Increasing poverty in Latin America takes a breather thanks to improving economic dynamics
After having fallen for over ten years, the rates of poverty and extreme poverty increased again in a large part of Latin America in 2015 and 2016. But in 2017, thanks to the greater economic dynamism, the indices remained stable, according to the 2017 Social Panorama Report on Latin America, published by the Economic Commission for Latin America and the Caribbean (ECLAC).
Between 2000 and 2014, the middle class in Latin America nearly doubled to reach 186 million people. This marked a 35% increase while "poverty managed to decrease at a rate of 11%," according to Héctor Salazar, Social Sector Manager of the IDB. By the end of the period, poverty had been reduced to 28.5% of the population of Latin America. However, the economic recession that affected several countries in recent years led to poverty in the region rising to 29.8% in 2015 and 30.7% in 2016, amounting to some 186 million people.
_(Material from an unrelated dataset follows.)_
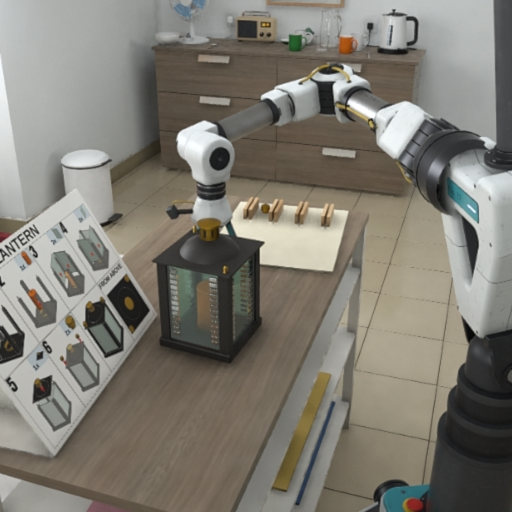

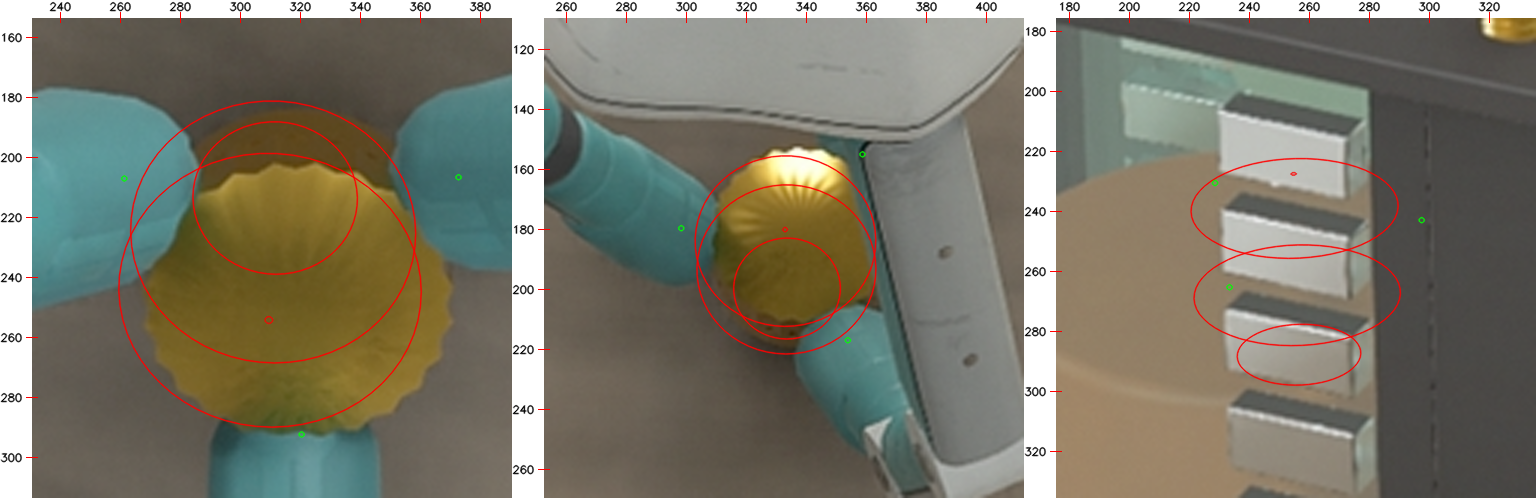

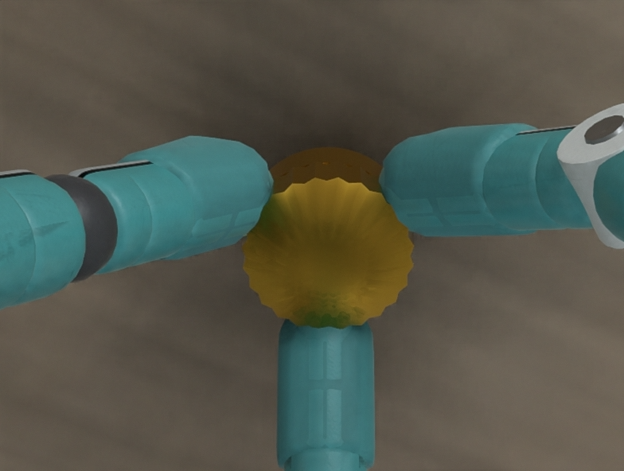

Extreme poverty was also affected, increasing from 8.2% in 2014 to a tenth of the regional population in 2016.
Despite the poor data of recent years, the balance in the medium term remains positive; between 2002 and 2016 there was a 15 point reduction in poverty, according to Alicia Bárcena, the Executive Secretary of ECLAC. Throughout the period there was also an improvement in the redistribution of wealth thus reducing income inequality. And while the reduction in inequality has slowed in recent years, between 2002 and 2016 the Gini (where 0 represents absence of inequality and 1 maximum inequality) fell from 0.538 to 0.467.
"Recent experience indicates that the increase in income in low-income households has been essential to the reduction of both poverty and income inequality," says Bárcena. This is partly due to the distributive and redistributive policies that many Latin America countries have carried out, such as tax reforms, increases in the minimum wage and the expansion of social security.
In the context of a region with a quickly-aging population, pension systems reforms were essential to expanding access to social security. Between 2000 and 2014, according to the ECLAC report, the economically-active population participating in one of the region’s pension systems increased from 36.9% to 47.8%. This improvement is associated with the improvement in the labor markets, especially with respect to "the decrease in unemployment and the increase in the levels of employment, formalization and income from wages." In addition, the proportion of people receiving some type of pension increased from 53.6% to 70.8%, which especially affected people with lower incomes and those living in rural areas due to the expansion of non-contributory pensions.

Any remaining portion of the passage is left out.